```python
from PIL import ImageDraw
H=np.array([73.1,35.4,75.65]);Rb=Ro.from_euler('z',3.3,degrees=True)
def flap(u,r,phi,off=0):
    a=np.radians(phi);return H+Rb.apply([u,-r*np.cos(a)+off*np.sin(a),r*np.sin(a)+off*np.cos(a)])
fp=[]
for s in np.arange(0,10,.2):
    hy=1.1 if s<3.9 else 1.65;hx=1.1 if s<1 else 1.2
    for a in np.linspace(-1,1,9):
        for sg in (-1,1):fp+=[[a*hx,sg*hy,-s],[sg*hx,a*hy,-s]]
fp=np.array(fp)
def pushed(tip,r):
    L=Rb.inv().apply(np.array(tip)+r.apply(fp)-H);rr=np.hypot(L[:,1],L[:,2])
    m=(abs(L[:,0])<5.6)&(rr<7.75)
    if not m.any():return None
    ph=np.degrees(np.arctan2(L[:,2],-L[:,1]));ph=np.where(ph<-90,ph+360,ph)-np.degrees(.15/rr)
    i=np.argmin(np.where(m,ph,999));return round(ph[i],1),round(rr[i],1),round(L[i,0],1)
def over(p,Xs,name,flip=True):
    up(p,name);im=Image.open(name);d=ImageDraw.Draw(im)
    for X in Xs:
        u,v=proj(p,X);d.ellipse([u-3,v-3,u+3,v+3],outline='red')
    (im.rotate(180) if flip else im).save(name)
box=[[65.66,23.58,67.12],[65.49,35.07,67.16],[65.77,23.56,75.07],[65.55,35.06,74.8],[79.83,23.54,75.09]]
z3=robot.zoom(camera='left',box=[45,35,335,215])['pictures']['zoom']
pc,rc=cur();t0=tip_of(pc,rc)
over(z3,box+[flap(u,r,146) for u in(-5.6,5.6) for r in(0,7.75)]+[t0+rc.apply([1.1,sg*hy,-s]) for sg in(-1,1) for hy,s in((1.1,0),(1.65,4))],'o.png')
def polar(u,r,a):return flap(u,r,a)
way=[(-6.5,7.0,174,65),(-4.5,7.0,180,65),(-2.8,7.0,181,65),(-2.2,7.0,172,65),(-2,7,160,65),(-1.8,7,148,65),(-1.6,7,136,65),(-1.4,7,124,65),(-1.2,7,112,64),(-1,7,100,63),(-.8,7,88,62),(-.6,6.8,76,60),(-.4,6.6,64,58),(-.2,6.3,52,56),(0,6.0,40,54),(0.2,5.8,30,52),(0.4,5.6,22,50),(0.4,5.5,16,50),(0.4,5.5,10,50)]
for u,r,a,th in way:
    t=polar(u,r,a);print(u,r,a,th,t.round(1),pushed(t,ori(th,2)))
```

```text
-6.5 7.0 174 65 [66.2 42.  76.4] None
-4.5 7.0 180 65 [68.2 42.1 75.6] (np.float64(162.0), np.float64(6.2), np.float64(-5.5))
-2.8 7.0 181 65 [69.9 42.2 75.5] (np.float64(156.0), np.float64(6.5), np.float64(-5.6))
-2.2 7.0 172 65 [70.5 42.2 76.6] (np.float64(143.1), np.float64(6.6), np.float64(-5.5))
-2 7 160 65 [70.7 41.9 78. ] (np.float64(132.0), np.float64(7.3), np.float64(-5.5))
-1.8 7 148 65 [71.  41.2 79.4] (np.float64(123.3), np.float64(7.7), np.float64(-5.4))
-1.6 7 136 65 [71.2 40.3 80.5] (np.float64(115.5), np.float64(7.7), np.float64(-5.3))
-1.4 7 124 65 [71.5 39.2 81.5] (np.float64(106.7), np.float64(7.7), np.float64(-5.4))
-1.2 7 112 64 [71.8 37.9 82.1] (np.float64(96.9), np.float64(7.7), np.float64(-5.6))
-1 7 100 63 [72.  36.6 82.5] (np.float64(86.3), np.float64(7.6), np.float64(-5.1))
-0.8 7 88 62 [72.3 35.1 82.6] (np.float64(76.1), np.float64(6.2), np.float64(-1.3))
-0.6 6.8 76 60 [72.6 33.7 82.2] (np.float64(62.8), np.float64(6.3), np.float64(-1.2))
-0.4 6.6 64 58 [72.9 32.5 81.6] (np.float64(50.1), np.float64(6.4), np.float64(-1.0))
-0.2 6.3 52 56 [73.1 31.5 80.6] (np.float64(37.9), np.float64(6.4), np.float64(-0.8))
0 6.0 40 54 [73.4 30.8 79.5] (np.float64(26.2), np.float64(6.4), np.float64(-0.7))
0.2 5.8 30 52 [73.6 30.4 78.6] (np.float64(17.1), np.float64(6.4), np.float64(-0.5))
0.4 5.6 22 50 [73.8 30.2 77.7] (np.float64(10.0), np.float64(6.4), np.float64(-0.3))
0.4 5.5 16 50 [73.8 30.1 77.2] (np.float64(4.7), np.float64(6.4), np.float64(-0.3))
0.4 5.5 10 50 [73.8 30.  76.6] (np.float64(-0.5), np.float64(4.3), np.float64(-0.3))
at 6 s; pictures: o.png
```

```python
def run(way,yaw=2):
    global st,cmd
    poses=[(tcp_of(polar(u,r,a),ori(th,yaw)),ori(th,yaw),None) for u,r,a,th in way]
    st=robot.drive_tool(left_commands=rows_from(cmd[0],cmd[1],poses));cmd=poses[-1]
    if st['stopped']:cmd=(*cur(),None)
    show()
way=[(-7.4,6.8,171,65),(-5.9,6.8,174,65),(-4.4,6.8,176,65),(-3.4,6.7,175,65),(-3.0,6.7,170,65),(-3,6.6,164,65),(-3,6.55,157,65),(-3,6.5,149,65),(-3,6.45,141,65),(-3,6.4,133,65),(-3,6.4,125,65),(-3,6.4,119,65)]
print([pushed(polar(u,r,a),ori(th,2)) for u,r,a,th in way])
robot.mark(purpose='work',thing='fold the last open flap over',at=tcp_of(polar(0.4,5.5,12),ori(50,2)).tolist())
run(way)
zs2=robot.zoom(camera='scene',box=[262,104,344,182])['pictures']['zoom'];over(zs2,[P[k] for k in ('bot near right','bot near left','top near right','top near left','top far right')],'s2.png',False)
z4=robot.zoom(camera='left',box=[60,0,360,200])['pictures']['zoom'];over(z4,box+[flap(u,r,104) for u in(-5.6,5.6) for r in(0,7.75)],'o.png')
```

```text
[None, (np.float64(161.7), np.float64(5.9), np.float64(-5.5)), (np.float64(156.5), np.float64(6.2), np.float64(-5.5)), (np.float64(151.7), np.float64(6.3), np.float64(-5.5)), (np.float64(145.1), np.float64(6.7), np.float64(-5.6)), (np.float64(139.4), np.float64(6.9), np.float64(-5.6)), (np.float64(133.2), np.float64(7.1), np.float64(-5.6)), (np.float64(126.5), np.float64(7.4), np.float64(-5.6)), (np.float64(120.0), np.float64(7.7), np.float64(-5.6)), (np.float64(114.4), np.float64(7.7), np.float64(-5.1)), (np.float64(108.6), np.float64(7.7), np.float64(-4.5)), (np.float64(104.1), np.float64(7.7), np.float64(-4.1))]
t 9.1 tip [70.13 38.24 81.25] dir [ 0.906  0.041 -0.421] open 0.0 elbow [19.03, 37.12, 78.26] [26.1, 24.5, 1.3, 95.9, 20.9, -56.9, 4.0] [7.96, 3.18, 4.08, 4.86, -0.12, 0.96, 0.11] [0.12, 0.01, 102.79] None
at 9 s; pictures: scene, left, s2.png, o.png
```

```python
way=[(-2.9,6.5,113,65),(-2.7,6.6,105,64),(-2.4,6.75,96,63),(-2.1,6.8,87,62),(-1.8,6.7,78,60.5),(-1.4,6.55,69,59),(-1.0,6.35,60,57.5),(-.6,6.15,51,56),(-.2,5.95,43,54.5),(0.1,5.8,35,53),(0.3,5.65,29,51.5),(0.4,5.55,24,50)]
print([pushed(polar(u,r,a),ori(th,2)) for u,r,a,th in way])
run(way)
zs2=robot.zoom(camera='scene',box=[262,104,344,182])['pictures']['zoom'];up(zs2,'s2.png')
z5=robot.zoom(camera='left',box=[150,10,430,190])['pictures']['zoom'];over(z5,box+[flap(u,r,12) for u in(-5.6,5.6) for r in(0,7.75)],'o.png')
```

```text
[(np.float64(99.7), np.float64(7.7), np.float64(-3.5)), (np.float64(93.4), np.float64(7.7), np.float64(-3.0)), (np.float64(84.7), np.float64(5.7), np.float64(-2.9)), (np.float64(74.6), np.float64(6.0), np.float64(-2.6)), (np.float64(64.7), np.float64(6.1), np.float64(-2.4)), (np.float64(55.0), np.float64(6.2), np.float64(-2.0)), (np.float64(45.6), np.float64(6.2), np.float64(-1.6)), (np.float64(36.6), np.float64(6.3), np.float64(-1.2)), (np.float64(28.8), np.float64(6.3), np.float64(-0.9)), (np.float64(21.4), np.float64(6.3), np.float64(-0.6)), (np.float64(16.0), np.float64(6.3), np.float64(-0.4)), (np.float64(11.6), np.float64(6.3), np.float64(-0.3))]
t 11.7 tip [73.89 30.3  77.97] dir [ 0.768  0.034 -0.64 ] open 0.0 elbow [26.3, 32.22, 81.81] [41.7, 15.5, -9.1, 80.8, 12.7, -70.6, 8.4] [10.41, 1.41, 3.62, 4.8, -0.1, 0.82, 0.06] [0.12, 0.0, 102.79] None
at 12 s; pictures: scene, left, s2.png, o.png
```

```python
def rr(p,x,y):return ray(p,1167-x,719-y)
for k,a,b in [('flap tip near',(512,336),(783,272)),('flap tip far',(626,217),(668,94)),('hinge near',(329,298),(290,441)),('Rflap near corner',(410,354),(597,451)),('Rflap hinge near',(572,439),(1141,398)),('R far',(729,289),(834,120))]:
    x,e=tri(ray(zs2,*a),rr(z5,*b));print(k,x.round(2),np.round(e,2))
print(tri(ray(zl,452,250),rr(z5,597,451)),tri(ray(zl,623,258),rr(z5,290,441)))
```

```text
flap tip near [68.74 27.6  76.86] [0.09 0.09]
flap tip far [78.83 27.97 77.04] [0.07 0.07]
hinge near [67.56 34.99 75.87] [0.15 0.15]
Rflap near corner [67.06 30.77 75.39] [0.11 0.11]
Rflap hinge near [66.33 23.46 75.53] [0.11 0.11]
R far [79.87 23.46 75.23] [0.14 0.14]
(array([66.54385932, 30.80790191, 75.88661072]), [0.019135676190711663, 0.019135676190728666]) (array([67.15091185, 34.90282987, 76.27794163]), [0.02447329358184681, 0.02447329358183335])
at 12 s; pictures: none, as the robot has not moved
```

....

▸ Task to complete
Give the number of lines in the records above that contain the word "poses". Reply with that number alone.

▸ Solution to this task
2